Uterine carcinosarcoma has similar risk factors to endometrial carcinomas [5]. These cancers are known to be associated with obesity, nulliparity, and the use of exogenous estrogen and tamoxifen. Contraceptives containing progesterone are known to be protective for these cancers. A history of pelvic radiation exposure is also a risk factor for the development of uterine carcinosarcoma. Breast and colorectal cancers are also associated with some of the above risk factors (i.e., hormonal imbalance, obesity, and metabolic syndrome). Furthermore, the presence of hereditary nonpolyposis colorectal cancer, as a genetic factor, is associated with cancer, such as colon and endometrial cancers [6]. In this case, the patient had a BMI of 24.3 and no specific risk factors associated with her cancers.

Uterine carcinosarcoma is difficult to treat and the treatment method is controversial. Depending on the patient's case, radiotherapy or chemotherapy is performed [7]. This patient had pelvic bone and lymph node metastasis of uterine carcinosarcoma; therefore, concurrent chemoradiation therapy was performed. At present, the progression of uterine carcinosarcoma among the 3 cancers seems to be the most important determinant for the prognosis of the patient.
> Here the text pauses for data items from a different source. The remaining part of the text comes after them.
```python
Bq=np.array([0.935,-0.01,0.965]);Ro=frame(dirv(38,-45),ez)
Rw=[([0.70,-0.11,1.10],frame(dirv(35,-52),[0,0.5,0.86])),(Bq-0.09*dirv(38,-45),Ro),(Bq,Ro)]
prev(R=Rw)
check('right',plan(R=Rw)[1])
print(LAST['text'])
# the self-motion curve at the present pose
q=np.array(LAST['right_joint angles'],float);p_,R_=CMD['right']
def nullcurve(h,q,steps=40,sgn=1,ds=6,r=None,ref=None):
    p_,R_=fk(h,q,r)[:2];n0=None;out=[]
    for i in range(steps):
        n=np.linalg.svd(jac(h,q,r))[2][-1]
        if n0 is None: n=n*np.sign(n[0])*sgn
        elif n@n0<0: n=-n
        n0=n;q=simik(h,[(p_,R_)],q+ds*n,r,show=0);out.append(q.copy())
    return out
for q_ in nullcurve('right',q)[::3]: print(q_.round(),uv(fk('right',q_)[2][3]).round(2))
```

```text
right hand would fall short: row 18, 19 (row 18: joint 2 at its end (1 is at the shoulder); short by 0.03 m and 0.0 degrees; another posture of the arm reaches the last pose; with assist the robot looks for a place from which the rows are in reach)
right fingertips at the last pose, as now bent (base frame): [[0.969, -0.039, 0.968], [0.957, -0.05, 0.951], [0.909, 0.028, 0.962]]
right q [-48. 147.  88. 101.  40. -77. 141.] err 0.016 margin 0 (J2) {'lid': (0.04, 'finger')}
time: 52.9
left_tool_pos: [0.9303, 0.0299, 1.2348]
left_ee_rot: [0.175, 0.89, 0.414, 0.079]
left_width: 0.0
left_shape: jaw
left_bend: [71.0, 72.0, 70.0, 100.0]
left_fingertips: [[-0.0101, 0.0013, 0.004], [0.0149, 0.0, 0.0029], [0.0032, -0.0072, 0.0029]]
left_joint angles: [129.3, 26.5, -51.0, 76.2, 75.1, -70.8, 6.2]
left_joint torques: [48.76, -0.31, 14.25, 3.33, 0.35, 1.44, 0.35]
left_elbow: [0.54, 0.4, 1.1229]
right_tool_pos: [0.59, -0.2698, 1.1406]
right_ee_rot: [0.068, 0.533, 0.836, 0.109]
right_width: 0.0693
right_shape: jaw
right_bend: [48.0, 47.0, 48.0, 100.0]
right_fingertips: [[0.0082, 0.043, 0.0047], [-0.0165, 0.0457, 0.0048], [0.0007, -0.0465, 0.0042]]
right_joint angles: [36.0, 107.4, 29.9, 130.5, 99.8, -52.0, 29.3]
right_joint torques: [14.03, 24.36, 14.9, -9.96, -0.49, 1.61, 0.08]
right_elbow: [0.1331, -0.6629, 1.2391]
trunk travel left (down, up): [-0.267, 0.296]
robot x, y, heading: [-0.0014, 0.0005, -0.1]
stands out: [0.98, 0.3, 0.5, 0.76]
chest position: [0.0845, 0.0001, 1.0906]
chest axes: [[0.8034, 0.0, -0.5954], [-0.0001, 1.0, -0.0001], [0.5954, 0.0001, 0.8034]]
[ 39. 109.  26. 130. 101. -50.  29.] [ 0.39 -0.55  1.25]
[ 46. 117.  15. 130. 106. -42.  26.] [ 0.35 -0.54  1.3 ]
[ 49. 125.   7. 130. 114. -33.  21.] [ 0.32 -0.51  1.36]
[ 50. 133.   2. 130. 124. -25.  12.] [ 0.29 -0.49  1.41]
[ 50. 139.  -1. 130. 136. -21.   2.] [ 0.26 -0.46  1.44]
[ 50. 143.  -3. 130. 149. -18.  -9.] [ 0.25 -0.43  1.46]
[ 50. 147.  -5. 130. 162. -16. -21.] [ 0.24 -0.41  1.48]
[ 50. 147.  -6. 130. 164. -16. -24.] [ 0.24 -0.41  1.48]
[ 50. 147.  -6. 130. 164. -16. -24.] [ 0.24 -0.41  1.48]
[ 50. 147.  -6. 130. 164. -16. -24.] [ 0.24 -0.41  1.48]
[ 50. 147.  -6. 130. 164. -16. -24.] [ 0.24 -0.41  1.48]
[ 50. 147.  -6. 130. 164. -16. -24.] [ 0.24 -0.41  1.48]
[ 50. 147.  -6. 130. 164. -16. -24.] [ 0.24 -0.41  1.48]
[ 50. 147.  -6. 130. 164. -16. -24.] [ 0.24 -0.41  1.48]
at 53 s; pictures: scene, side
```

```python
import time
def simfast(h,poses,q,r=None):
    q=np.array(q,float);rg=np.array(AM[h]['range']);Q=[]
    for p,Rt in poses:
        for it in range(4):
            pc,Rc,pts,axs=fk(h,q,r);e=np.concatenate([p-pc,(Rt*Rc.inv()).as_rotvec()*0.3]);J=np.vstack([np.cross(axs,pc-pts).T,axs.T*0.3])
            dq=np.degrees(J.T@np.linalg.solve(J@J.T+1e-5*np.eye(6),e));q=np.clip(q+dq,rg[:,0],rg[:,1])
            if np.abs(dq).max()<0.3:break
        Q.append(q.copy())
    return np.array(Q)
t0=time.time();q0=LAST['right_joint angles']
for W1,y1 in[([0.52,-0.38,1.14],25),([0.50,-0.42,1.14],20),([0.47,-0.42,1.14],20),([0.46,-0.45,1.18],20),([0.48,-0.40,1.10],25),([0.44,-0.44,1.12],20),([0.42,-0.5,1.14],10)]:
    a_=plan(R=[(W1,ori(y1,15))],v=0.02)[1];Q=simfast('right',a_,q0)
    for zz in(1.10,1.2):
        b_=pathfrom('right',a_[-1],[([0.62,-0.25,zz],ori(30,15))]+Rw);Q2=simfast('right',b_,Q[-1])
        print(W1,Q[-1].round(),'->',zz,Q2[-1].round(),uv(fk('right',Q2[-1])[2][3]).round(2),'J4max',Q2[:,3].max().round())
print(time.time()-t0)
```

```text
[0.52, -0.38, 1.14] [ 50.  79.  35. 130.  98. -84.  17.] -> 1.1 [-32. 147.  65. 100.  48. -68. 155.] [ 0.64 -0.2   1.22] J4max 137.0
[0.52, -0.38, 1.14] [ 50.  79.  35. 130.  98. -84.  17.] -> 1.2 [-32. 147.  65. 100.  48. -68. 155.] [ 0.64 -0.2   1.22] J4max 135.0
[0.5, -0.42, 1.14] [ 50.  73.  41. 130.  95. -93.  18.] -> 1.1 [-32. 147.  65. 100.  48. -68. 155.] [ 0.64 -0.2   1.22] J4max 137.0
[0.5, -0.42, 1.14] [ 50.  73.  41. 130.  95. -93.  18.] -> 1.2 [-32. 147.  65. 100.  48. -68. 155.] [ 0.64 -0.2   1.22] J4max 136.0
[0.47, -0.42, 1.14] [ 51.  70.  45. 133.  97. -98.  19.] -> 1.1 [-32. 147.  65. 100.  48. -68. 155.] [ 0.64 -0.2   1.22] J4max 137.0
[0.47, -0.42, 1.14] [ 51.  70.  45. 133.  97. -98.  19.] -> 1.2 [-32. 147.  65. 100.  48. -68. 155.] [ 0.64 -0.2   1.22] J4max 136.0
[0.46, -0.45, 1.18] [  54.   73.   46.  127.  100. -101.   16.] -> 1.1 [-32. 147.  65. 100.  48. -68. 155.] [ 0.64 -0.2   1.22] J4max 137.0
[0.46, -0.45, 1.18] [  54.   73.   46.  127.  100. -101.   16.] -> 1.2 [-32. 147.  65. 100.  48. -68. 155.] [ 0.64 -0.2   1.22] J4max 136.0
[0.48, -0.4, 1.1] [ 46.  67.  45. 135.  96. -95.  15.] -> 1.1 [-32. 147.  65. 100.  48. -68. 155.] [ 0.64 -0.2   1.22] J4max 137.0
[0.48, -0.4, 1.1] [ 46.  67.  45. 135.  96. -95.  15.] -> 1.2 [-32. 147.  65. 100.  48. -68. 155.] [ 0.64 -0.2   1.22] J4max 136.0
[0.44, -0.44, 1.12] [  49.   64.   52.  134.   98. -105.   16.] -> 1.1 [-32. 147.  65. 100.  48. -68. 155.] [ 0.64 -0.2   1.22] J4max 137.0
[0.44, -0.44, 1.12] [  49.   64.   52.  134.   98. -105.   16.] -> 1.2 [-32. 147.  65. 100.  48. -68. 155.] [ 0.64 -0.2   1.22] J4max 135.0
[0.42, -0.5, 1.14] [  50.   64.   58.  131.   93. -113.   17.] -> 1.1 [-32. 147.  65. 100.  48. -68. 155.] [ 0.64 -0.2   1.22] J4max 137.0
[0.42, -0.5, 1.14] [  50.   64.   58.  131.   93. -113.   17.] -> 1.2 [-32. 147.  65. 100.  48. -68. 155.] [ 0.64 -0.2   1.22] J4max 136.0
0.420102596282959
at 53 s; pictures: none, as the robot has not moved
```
In summary, a rare case of synchronous uterine carcinosarcoma, breast cancer, and colon cancer has been reported. Some environmental, molecular, and genetic factors may be associated with this case. By studying these cases, we would better understand the pathophysiology of these cancers.

Statement of Ethics

The authors have no ethical conflicts to disclose.

Disclosure Statement

No potential conflicts of interest relevant to this article were reported.